= The Accusation (book) =

Short story collection by Bandi

The Accusation (고발) is a short story collection by Bandi.

==Background==
Bandi wrote it on brown paper, starting in 1989 and ending in 1995. He asked a relative of his, who was illegally leaving North Korea, to smuggle it out of North Korea, but she declined as she feared retribution from North Korean authorities if she was caught. In 2012 she was captured by authorities in China, so an activist named Do Hee-youn paid the bribes to free her so she could move to South Korea. When Do learned about the manuscript he arranged for it to be discreetly taken out of the country, which it was in 2013. A China-based ethnic Korean was the go-between contact and had a cover story as a tourist.

==Content==
There are seven short stories, all depicted as taking place in the 1990s, in the collection.

"City of Specters" depicts the life of Gyeong-hee, who has a management position in Pyongyang and whose son has psychological difficulties when seeing images of Karl Marx. Thu-Huong Ha of Quartz called this story a "stand-out".

In "So Near, Yet So Far" a man does not have paperwork giving him permission to travel within the country. He travels illicitly so he can see his mother, who has a terminal condition.

The story "Life of a Swift Steed" depicts how optimistic ex-wrestler Seol Yong-su is destroyed by his tending to an elm tree.

In "Pandemonium" a woman named Mrs. Oh encounters Kim Il Sung, then the North Korean leader, after leaving a train station that was closed due to the leader's arrival. Publishers Weekly described it as "the most cutting" of the works.

A narrative on how the collection was discreetly taken out of North Korea is in the endnote, authored by Kim Seong-dong.

==Release==
In 2014 Chogabje.com published it in South Korea. Prior to that point Do tried and failed to find a South Korean publisher as Bandi's identity was not verified by them and Do wished to keep Bandi safe.

Significant attention began after the book's publication in France in 2016.

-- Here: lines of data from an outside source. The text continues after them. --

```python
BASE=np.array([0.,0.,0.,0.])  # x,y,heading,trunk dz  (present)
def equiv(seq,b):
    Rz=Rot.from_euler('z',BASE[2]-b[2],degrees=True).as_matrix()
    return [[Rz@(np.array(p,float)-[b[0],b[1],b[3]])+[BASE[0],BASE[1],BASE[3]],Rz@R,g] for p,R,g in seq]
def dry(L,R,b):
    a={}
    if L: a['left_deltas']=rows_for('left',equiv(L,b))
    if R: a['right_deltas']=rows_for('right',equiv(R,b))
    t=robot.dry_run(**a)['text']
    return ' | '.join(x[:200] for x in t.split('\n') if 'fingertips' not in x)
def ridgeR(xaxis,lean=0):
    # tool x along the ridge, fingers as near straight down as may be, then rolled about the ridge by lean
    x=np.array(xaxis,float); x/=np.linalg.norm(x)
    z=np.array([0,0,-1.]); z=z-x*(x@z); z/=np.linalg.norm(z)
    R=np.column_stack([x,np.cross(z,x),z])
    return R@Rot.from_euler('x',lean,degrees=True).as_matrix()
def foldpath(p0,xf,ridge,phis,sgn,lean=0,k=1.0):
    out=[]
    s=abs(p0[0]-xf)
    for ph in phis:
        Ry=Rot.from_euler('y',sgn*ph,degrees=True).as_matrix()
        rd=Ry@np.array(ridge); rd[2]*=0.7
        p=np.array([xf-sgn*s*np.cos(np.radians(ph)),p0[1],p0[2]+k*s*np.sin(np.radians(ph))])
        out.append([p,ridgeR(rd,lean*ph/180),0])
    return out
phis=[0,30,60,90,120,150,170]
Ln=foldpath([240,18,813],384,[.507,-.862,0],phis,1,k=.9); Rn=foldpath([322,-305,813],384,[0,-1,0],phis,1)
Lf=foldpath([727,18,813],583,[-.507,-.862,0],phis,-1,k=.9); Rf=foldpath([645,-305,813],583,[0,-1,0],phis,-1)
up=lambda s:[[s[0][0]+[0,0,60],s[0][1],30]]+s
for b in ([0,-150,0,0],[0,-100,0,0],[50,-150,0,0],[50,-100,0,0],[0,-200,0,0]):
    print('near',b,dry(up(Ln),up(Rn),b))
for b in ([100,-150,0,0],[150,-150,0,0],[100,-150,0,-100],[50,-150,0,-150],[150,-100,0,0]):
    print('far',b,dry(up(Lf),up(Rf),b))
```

The book was published in English by Grove Atlantic, with Deborah Smith as the translator.

As this is a dissident work, it was never released in North Korea.

==Reception==
Barbara Zitwer, who serves as Bandi's literary agent, stated that the volume for pre-emptive book offers was "immediate and stunning" to the point where she had remained at her desk for a long period of time.

=== Reviews ===
Ha stated that overall the work "is a dramatic page-turner" though she criticized the one-dimensional nature of many characters and the overly "formal" writing in the translation.

Kirkus Reviews argued that the book had importance for "journalistic and sociological" reasons and that it was "an important document of witness", but argued that it lacked "inventiveness" that is seen in South Korean literature.

Publishers Weekly described the contents as "uncompromising".

==Legacy==
Kim Kwang-jin described it as "North Korea’s Solzhenitsyn".